Buying Off-Plan Property in Israel: TAMA 38, Pinui-Binui, and Construction Index Risks
Off-plan purchases attract foreign buyers for an obvious reason: paying a 20% deposit now while keeping 80% of your capital invested abroad until the building is delivered three or four years later looks like a favorable cash management structure. Israeli developers market this aggressively, particularly in a high-interest-rate environment where deferred payment plans reduce the immediate cash burden.
What the marketing materials do not explain clearly is the Construction Input Index — a mechanism that caused hundreds of thousands of Israeli buyers to discover, at final handover, that the price of their apartment had inflated by hundreds of thousands of shekels beyond what they believed they had agreed to pay.
How Israeli off-plan purchases are structured
When you buy directly from a developer before construction is complete, the purchase agreement typically involves a staged payment structure.

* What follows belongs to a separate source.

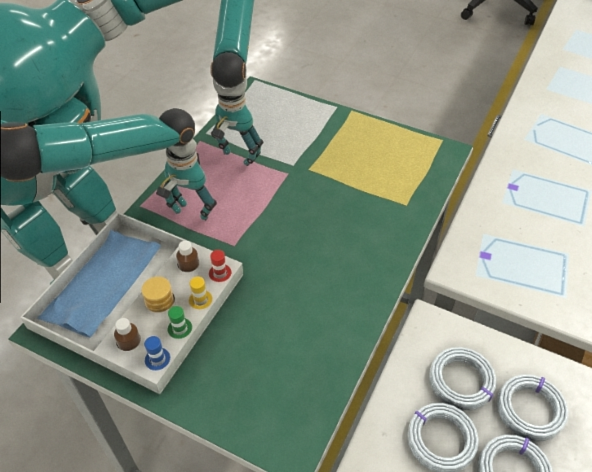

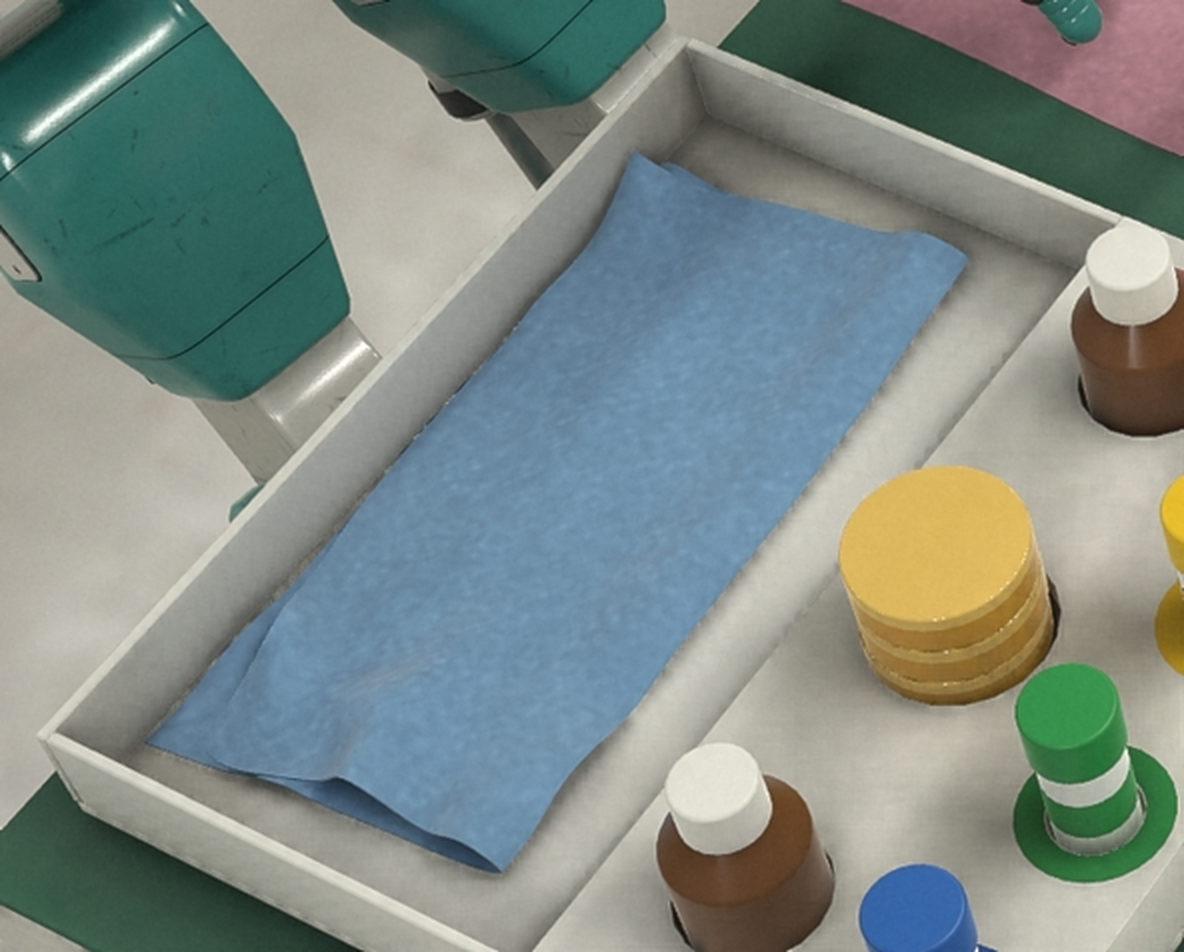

The standard "20/80" plan: 20% of the purchase price is paid upon contract signing, with the remaining 80% due at the time of possession — three to four years later.

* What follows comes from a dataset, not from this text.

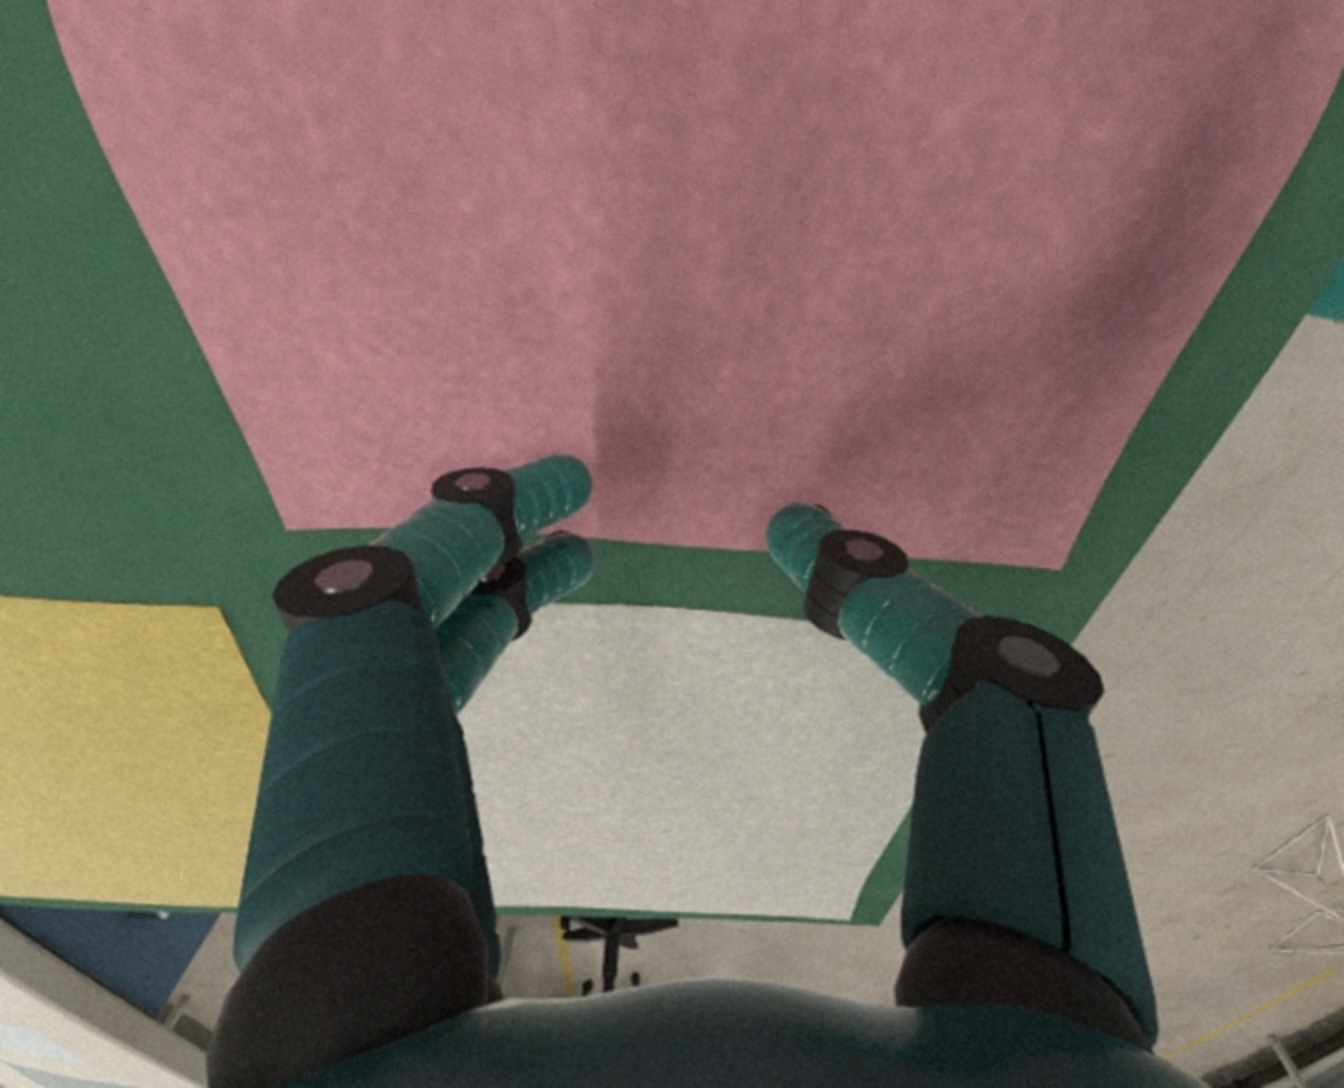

For a foreign buyer, this appears to solve the liquidity problem created by the 50% LTV mortgage ceiling. You secure the property at today's prices with a manageable upfront payment, and you have years to arrange the balance.
But the balance is not fixed at the price written in the contract. It is linked to an index.
The Construction Input Index: the variable you must understand
Under Israeli real estate law, developers are permitted to link the unpaid balance of a new-build apartment to the Construction Input Index (Madad Tasumot Habniya — מדד תשומות הבנייה). Calculated monthly by Israel's Central Bureau of Statistics, this index tracks changes in construction expenses: concrete, steel, energy, transportation, and labor costs.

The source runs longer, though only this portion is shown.